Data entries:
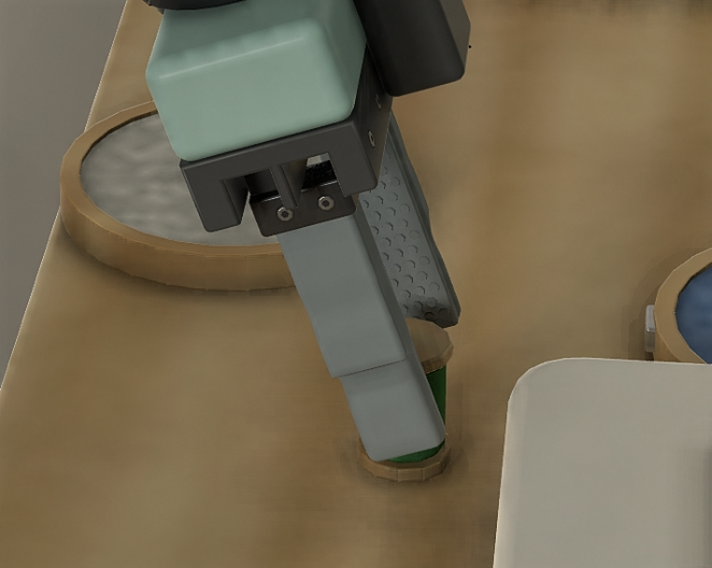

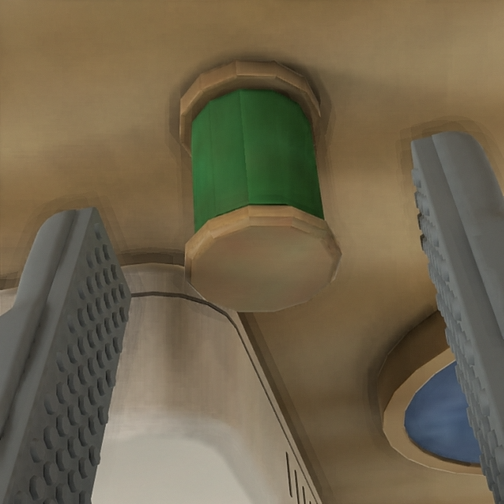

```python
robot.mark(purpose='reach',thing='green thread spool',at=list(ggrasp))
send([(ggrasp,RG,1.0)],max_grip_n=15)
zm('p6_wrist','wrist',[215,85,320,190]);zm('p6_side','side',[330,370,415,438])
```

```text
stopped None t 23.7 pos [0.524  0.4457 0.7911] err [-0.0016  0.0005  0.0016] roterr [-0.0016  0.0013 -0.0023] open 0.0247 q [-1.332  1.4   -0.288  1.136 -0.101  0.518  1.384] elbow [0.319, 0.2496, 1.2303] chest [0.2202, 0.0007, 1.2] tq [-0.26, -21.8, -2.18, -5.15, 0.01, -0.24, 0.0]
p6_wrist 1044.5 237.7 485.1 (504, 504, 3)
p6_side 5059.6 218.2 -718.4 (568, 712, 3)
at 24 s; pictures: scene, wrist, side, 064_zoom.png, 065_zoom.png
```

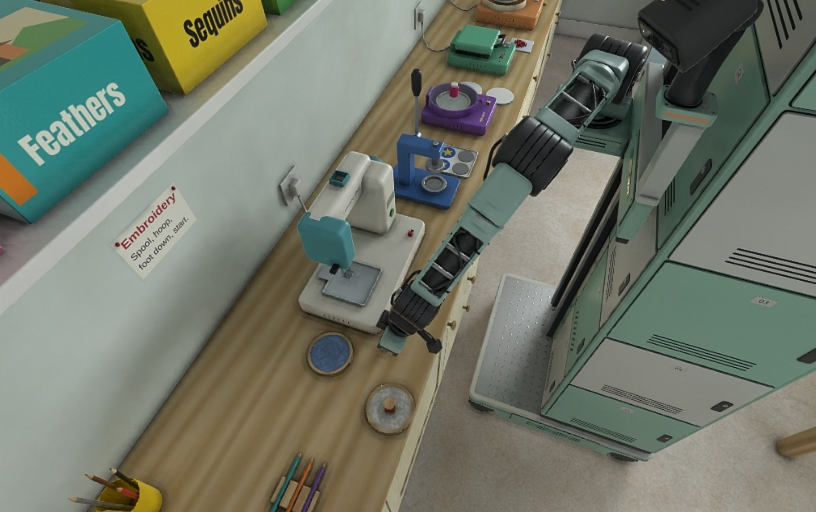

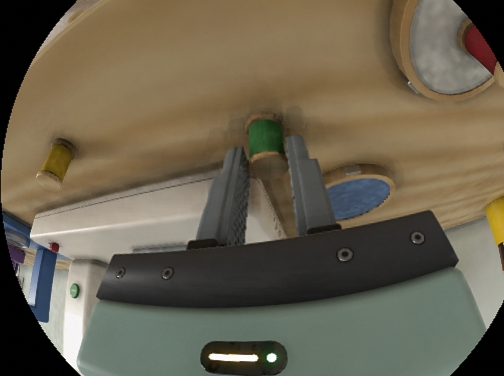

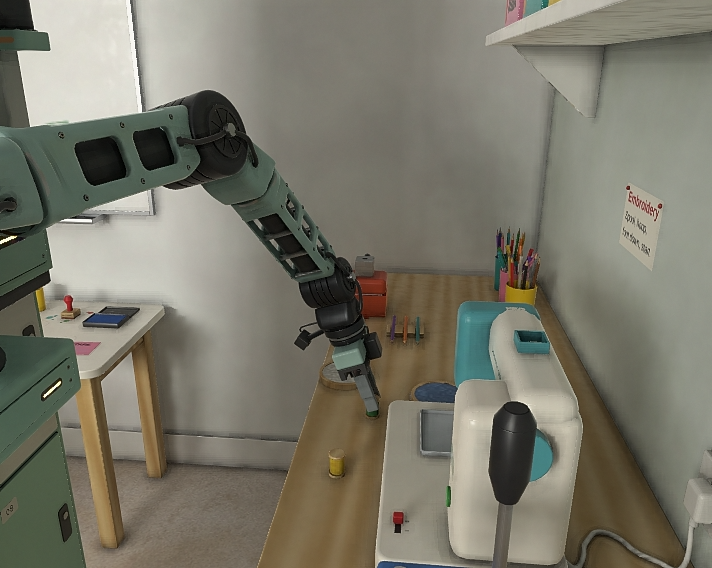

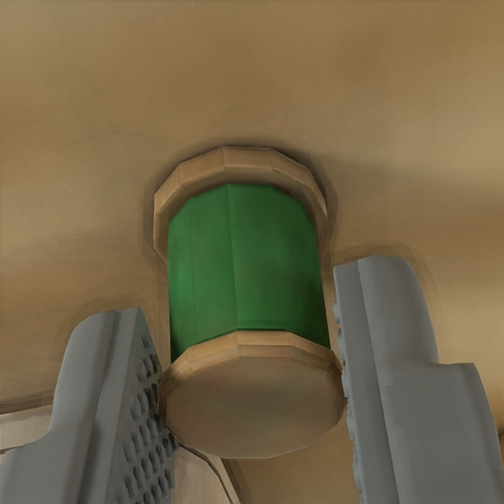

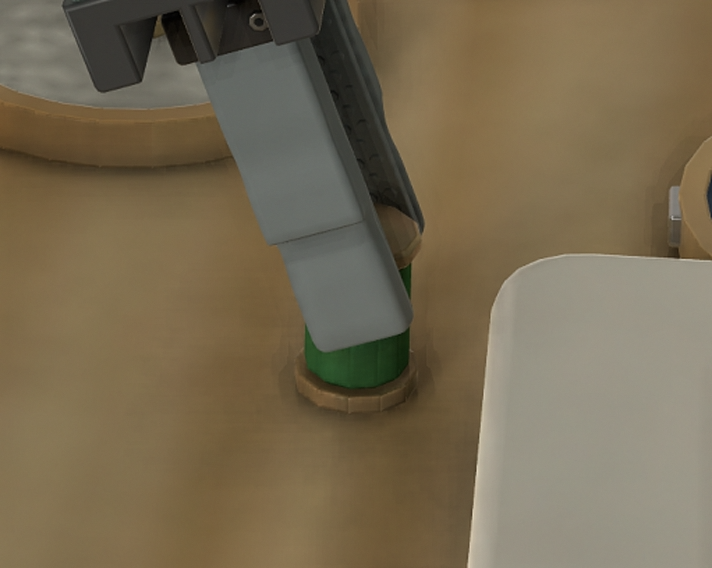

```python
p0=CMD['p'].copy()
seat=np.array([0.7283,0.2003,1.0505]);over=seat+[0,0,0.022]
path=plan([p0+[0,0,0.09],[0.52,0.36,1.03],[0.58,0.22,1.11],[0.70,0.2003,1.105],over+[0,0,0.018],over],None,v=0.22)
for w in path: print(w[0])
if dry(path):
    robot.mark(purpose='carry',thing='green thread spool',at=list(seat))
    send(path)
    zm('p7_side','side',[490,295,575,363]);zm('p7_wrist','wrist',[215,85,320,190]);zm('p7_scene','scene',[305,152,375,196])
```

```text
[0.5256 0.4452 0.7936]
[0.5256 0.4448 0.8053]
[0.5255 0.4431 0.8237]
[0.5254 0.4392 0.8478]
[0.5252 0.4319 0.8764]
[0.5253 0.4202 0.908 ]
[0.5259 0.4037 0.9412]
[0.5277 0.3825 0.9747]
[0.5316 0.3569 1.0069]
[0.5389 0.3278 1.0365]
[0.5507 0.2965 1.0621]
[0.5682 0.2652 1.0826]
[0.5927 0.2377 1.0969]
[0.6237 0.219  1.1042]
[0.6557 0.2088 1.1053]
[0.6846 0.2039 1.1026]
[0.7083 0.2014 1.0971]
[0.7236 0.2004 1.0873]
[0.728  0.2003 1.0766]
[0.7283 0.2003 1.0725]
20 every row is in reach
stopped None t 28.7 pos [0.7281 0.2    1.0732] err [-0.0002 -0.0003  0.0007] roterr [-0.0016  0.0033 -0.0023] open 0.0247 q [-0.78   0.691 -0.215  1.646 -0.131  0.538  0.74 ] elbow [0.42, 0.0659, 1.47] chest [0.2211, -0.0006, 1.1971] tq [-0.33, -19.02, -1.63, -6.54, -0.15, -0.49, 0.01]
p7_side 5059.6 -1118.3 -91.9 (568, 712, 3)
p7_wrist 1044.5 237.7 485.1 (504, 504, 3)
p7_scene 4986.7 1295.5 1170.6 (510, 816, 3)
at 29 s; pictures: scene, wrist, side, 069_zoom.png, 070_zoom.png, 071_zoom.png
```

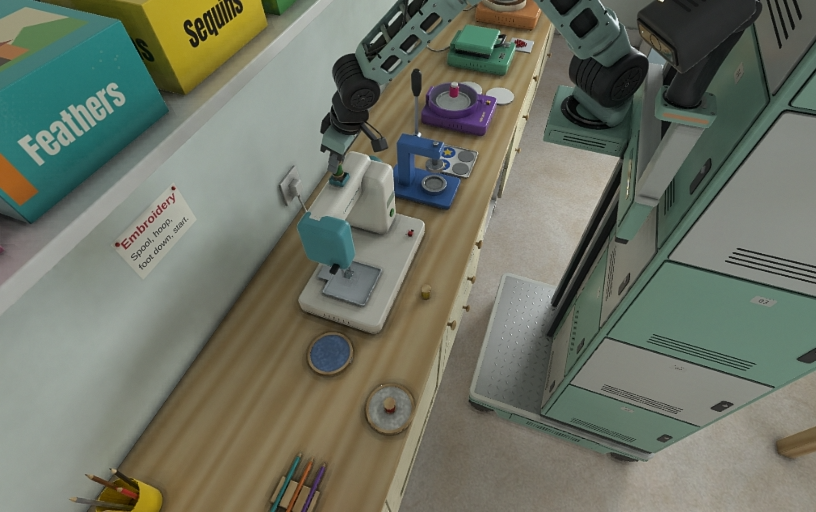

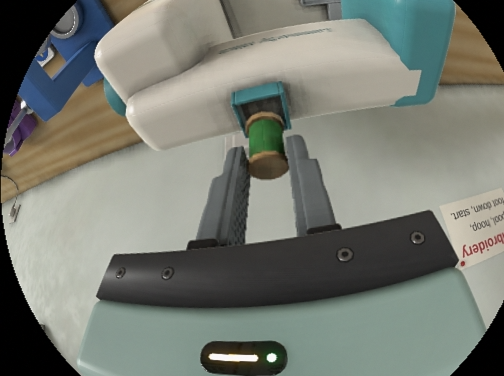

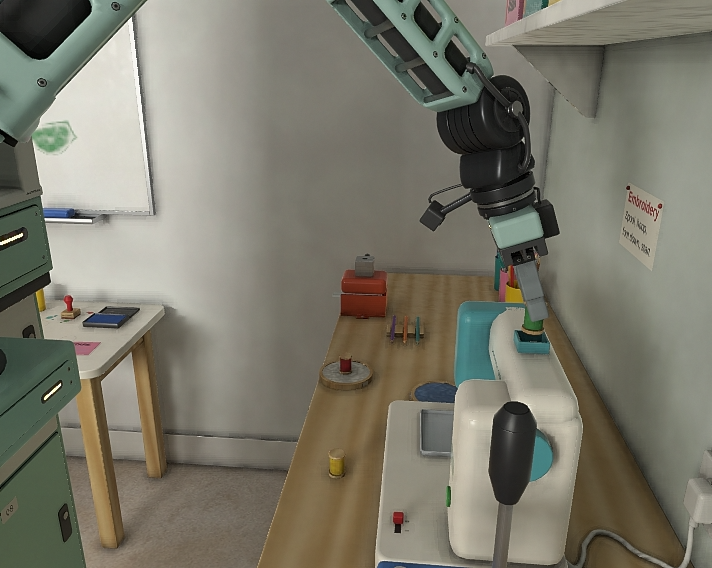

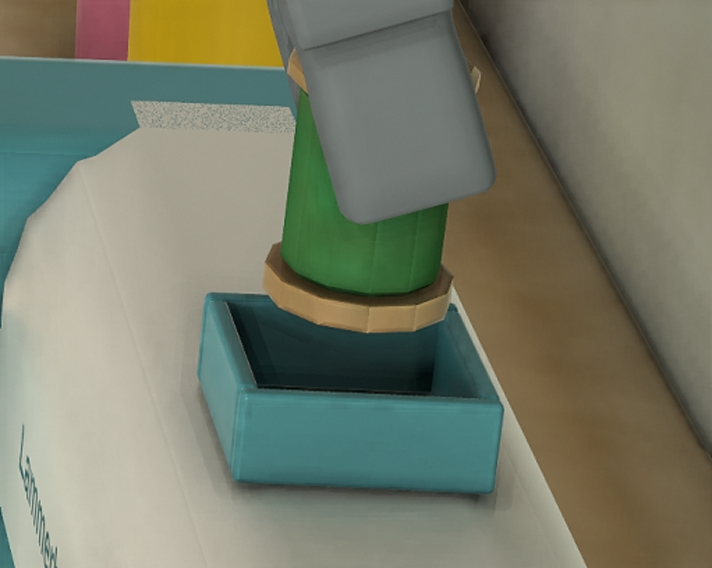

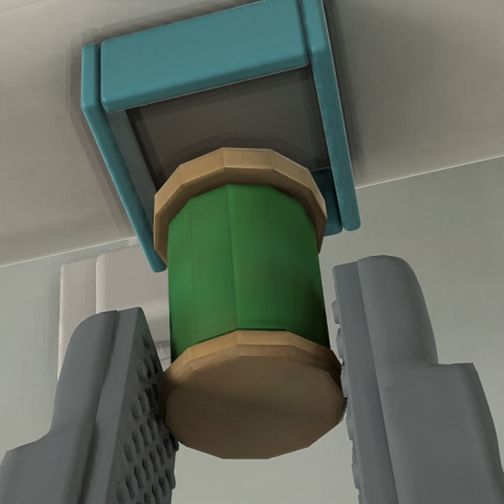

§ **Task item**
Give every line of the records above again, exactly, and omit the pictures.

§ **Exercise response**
```python
robot.mark(purpose='reach',thing='green thread spool',at=list(ggrasp))
send([(ggrasp,RG,1.0)],max_grip_n=15)
zm('p6_wrist','wrist',[215,85,320,190]);zm('p6_side','side',[330,370,415,438])
```

```text
stopped None t 23.7 pos [0.524  0.4457 0.7911] err [-0.0016  0.0005  0.0016] roterr [-0.0016  0.0013 -0.0023] open 0.0247 q [-1.332  1.4   -0.288  1.136 -0.101  0.518  1.384] elbow [0.319, 0.2496, 1.2303] chest [0.2202, 0.0007, 1.2] tq [-0.26, -21.8, -2.18, -5.15, 0.01, -0.24, 0.0]
p6_wrist 1044.5 237.7 485.1 (504, 504, 3)
p6_side 5059.6 218.2 -718.4 (568, 712, 3)
at 24 s; pictures: scene, wrist, side, 064_zoom.png, 065_zoom.png
```






```python
p0=CMD['p'].copy()
seat=np.array([0.7283,0.2003,1.0505]);over=seat+[0,0,0.022]
path=plan([p0+[0,0,0.09],[0.52,0.36,1.03],[0.58,0.22,1.11],[0.70,0.2003,1.105],over+[0,0,0.018],over],None,v=0.22)
for w in path: print(w[0])
if dry(path):
    robot.mark(purpose='carry',thing='green thread spool',at=list(seat))
    send(path)
    zm('p7_side','side',[490,295,575,363]);zm('p7_wrist','wrist',[215,85,320,190]);zm('p7_scene','scene',[305,152,375,196])
```

```text
[0.5256 0.4452 0.7936]
[0.5256 0.4448 0.8053]
[0.5255 0.4431 0.8237]
[0.5254 0.4392 0.8478]
[0.5252 0.4319 0.8764]
[0.5253 0.4202 0.908 ]
[0.5259 0.4037 0.9412]
[0.5277 0.3825 0.9747]
[0.5316 0.3569 1.0069]
[0.5389 0.3278 1.0365]
[0.5507 0.2965 1.0621]
[0.5682 0.2652 1.0826]
[0.5927 0.2377 1.0969]
[0.6237 0.219  1.1042]
[0.6557 0.2088 1.1053]
[0.6846 0.2039 1.1026]
[0.7083 0.2014 1.0971]
[0.7236 0.2004 1.0873]
[0.728  0.2003 1.0766]
[0.7283 0.2003 1.0725]
20 every row is in reach
stopped None t 28.7 pos [0.7281 0.2    1.0732] err [-0.0002 -0.0003  0.0007] roterr [-0.0016  0.0033 -0.0023] open 0.0247 q [-0.78   0.691 -0.215  1.646 -0.131  0.538  0.74 ] elbow [0.42, 0.0659, 1.47] chest [0.2211, -0.0006, 1.1971] tq [-0.33, -19.02, -1.63, -6.54, -0.15, -0.49, 0.01]
p7_side 5059.6 -1118.3 -91.9 (568, 712, 3)
p7_wrist 1044.5 237.7 485.1 (504, 504, 3)
p7_scene 4986.7 1295.5 1170.6 (510, 816, 3)
at 29 s; pictures: scene, wrist, side, 069_zoom.png, 070_zoom.png, 071_zoom.png
```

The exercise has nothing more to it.